2 tbsp olive oil
600 gm chuck steak, cut into 2cm pieces
1 tsp sea salt
1 tsp pepper
1 onion, finely chopped
2 carrots, finely chopped
3 garlic cloves, chopped
1 tbsp tapioca flour
2 tbsp tomato paste
1 tbsp balsamic vinegar
1 tbsp worcestershire sauce
250 ml water
2 sheets Puff pastry - preferably butter, additive free
2 sheets Shortcrust pastry - preferably butter, additive free
1 egg, lightly beaten
NUTRA ORGANICS PRODUCTS
- Heat oil in a saucepan over high heat. Season beef then cook in batches until golden. Remove from saucepan and set aside.
- Add onion, garlic and carrot to pan, sauté for about 5 minutes,
- Add beef back in, then add tapioca flour, stir to combine, add the tomato paste, beef concentrate, water, worcestershire and balsamic vinegar. Reduce heat to low. Cover and simmer for about 2-2½ hours, until beef is tender
- Remove cover and cook until sauce is thickened, about 30 minutes. Taste and adjust seasoning.

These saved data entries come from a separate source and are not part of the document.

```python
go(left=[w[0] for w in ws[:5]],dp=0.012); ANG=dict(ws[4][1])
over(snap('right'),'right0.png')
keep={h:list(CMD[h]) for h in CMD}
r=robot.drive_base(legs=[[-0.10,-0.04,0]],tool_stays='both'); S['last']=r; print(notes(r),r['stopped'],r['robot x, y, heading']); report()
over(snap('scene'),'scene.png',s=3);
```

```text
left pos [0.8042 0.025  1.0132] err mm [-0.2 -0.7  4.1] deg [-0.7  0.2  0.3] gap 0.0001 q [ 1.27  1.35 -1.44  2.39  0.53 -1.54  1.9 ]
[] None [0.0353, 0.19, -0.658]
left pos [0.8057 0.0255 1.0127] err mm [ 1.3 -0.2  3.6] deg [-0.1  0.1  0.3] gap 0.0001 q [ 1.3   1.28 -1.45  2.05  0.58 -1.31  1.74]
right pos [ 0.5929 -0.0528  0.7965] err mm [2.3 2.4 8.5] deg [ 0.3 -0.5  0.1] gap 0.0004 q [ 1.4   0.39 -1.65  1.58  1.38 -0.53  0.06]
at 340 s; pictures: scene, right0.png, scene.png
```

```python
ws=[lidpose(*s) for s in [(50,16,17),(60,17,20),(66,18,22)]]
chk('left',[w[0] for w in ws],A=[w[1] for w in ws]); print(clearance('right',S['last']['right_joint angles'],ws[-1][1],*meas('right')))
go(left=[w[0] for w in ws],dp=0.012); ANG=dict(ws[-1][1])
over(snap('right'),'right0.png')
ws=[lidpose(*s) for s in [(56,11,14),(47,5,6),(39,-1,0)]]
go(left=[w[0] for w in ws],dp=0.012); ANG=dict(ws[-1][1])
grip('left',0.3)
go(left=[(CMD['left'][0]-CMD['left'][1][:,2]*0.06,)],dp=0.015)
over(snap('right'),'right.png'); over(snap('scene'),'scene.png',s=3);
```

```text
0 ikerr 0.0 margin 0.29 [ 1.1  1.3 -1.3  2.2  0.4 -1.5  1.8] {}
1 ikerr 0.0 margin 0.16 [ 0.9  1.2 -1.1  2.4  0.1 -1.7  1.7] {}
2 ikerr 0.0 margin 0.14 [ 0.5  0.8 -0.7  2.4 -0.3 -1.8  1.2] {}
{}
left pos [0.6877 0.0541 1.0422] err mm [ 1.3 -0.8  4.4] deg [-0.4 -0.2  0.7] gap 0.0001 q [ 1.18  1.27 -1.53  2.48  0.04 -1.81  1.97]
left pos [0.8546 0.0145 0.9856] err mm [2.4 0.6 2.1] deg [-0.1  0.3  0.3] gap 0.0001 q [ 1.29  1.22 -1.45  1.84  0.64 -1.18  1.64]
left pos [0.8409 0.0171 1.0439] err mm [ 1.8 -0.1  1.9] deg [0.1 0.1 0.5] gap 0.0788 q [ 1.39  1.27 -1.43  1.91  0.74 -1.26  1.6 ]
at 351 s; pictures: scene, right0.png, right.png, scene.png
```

- Set aside to cool, then refrigerate until completely cooled (you can do all this a day ahead of the party and be a time-saving genius)
- Oil a muffin tray. Roll out shortcrust pastry and cut twelve 10 cm diameter rounds - do a test to fit your muffin tray. Line a 12 capacity muffin tray with pastry and refrigerate for 20 minutes.
- Meanwhile, cut twelve 7cm diameter rounds of puff pastry - big enough to tuck into the side of the pie a little bit
- Divide pie mixture among pastry filled muffin tray, lay the puff pastry rounds on top and brush with egg wash.
- Press edges together and refrigerate for another 20 minutes, meanwhile preheat oven to 200C.
- Bake until golden and the meat is heated through (15-20 minutes). Serve with tomato sauce.